Pour Valérie Garneau, 47 ans, la fête des Mères est une célébration importante. Atteinte d’atrophie multisystématisée (AMS), elle n’a aucune idée de quoi aura l’air son état de santé dans le futur.

«Lorsque je passe un bon moment, je ne peux m'empêcher de me questionner si c'est la dernière fois. Malheureusement cette année, je ne pourrai pas voir mes proches pour la fête des Mères», a-t-elle mentionné par courriel en raison de sa difficulté à s’exprimer.
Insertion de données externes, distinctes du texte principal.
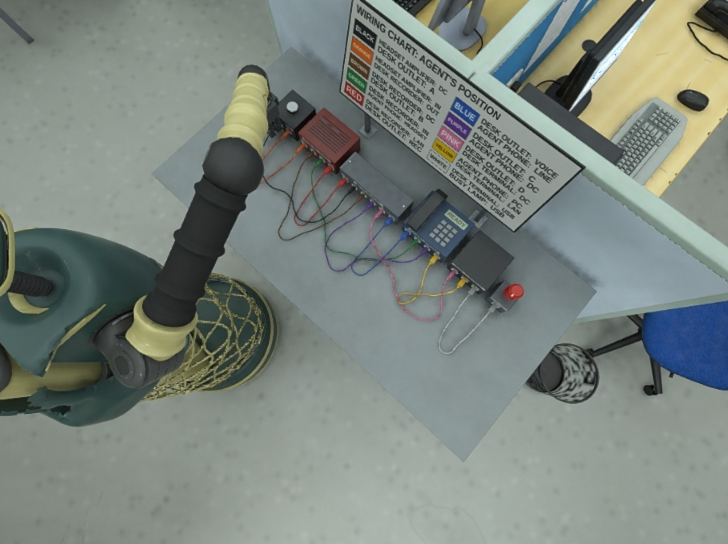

Séparée de ses enfants pour la fête des Mères
PHOTO COURTOISIE

Diagnostiquée en 2020, la résidente de Lévis est en quelque sorte prisonnière de son corps. «Je suis consciente de ma condition et de ma détérioration. Cependant, je ne veux pas faire vivre une fête à mes enfants où ils me visiteront sans que je sois en mesure d’interagir avec eux.»

Au quotidien, elle passe une grande partie de sa journée à écouter des séries, même si elle affectionne beaucoup la lecture. «J’ai de plus en plus de douleurs. Je passe mes journées dans mon fauteuil roulant et c’est difficile pour moi de tenir un livre.»

Sans détour, Mme Garneau affirme que c’est impossible d’accepter sa maladie, mais qu’elle doit apprendre à vivre avec. «Je suis souvent en colère et je me demande: pourquoi moi ? J’avais tellement de choses à accomplir. J’aimerais tellement continuer à travailler et redonner à la communauté», a dit celle qui occupait le titre de directrice des finances pour le Groupe Garneau thanatologue en Chaudière-Appalaches.

Séparée de ses enfants pour la fête des Mères
PHOTO COURTOISIE

Une mère fière  

L’un des enfants de Mme Garneau représente la 5e génération de la famille à pratiquer le métier de thanatologue. Cette dernière trouve ça extrêmement difficile de ne pas pouvoir pratiquer cette profession avec son fils. «J’aurais eu tant de choses à lui montrer. Cela dit, je suis fière de tous mes enfants. J’aurais aimé être là pour les soutenir dans leur vie de parents. Je veux qu’ils retiennent que j’étais une battante et je leur dis de toujours aider les autres, peu importe la situation.»

Contribuer à la recherche

Valérie Garneau vit au jour le jour, car son futur risque d’être écourté. «Je ne sais jamais ce dont demain est fait.» Les gens atteints de cette maladie ont généralement une espérance de vie variant entre 5 et 10 ans. La thanatologue a créé le Fonds Valérie Garneau afin de permettre aux chercheurs de trouver un remède. Elle souhaite également faire connaître la maladie avec ce Fonds.

«Mon rêve, c'est qu'un jour une solution soit trouvée et que je laisse un peu ma trace dans cette découverte.»